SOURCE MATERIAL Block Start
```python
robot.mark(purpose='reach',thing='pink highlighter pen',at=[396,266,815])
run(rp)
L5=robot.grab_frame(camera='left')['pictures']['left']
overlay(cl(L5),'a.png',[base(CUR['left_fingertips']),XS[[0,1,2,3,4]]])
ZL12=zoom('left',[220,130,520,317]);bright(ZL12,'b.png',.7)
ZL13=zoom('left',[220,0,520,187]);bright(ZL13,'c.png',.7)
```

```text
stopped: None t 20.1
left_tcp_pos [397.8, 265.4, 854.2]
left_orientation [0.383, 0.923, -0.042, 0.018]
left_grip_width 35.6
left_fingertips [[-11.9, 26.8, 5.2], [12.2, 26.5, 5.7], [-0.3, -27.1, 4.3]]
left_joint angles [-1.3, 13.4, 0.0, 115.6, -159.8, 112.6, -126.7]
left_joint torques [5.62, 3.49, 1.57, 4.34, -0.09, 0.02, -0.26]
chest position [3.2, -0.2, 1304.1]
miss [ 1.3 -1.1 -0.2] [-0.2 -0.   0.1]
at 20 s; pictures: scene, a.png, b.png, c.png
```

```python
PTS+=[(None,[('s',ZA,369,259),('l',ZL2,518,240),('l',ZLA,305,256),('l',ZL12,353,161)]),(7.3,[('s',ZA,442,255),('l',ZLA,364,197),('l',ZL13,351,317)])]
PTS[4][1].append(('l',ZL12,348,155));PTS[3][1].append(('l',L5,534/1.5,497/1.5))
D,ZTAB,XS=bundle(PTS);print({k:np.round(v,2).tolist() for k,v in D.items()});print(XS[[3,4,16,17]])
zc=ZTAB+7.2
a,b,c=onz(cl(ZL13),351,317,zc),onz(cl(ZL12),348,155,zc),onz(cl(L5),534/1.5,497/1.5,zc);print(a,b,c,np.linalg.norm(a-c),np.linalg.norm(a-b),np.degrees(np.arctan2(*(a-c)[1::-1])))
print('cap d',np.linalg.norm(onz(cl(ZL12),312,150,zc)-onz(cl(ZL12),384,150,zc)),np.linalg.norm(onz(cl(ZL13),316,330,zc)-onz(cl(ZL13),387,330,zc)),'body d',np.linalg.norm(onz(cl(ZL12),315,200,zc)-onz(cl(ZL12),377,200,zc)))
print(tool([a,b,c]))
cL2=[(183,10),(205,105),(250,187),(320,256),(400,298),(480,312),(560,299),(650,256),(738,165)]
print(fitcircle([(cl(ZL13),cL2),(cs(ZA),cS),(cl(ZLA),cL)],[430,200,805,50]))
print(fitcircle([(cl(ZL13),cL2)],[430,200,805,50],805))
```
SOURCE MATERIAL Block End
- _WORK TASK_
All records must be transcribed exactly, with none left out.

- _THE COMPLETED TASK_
```python
robot.mark(purpose='reach',thing='pink highlighter pen',at=[396,266,815])
run(rp)
L5=robot.grab_frame(camera='left')['pictures']['left']
overlay(cl(L5),'a.png',[base(CUR['left_fingertips']),XS[[0,1,2,3,4]]])
ZL12=zoom('left',[220,130,520,317]);bright(ZL12,'b.png',.7)
ZL13=zoom('left',[220,0,520,187]);bright(ZL13,'c.png',.7)
```

```text
stopped: None t 20.1
left_tcp_pos [397.8, 265.4, 854.2]
left_orientation [0.383, 0.923, -0.042, 0.018]
left_grip_width 35.6
left_fingertips [[-11.9, 26.8, 5.2], [12.2, 26.5, 5.7], [-0.3, -27.1, 4.3]]
left_joint angles [-1.3, 13.4, 0.0, 115.6, -159.8, 112.6, -126.7]
left_joint torques [5.62, 3.49, 1.57, 4.34, -0.09, 0.02, -0.26]
chest position [3.2, -0.2, 1304.1]
miss [ 1.3 -1.1 -0.2] [-0.2 -0.   0.1]
at 20 s; pictures: scene, a.png, b.png, c.png
```

```python
PTS+=[(None,[('s',ZA,369,259),('l',ZL2,518,240),('l',ZLA,305,256),('l',ZL12,353,161)]),(7.3,[('s',ZA,442,255),('l',ZLA,364,197),('l',ZL13,351,317)])]
PTS[4][1].append(('l',ZL12,348,155));PTS[3][1].append(('l',L5,534/1.5,497/1.5))
D,ZTAB,XS=bundle(PTS);print({k:np.round(v,2).tolist() for k,v in D.items()});print(XS[[3,4,16,17]])
zc=ZTAB+7.2
a,b,c=onz(cl(ZL13),351,317,zc),onz(cl(ZL12),348,155,zc),onz(cl(L5),534/1.5,497/1.5,zc);print(a,b,c,np.linalg.norm(a-c),np.linalg.norm(a-b),np.degrees(np.arctan2(*(a-c)[1::-1])))
print('cap d',np.linalg.norm(onz(cl(ZL12),312,150,zc)-onz(cl(ZL12),384,150,zc)),np.linalg.norm(onz(cl(ZL13),316,330,zc)-onz(cl(ZL13),387,330,zc)),'body d',np.linalg.norm(onz(cl(ZL12),315,200,zc)-onz(cl(ZL12),377,200,zc)))
print(tool([a,b,c]))
cL2=[(183,10),(205,105),(250,187),(320,256),(400,298),(480,312),(560,299),(650,256),(738,165)]
print(fitcircle([(cl(ZL13),cL2),(cs(ZA),cS),(cl(ZLA),cL)],[430,200,805,50]))
print(fitcircle([(cl(ZL13),cL2)],[430,200,805,50],805))
```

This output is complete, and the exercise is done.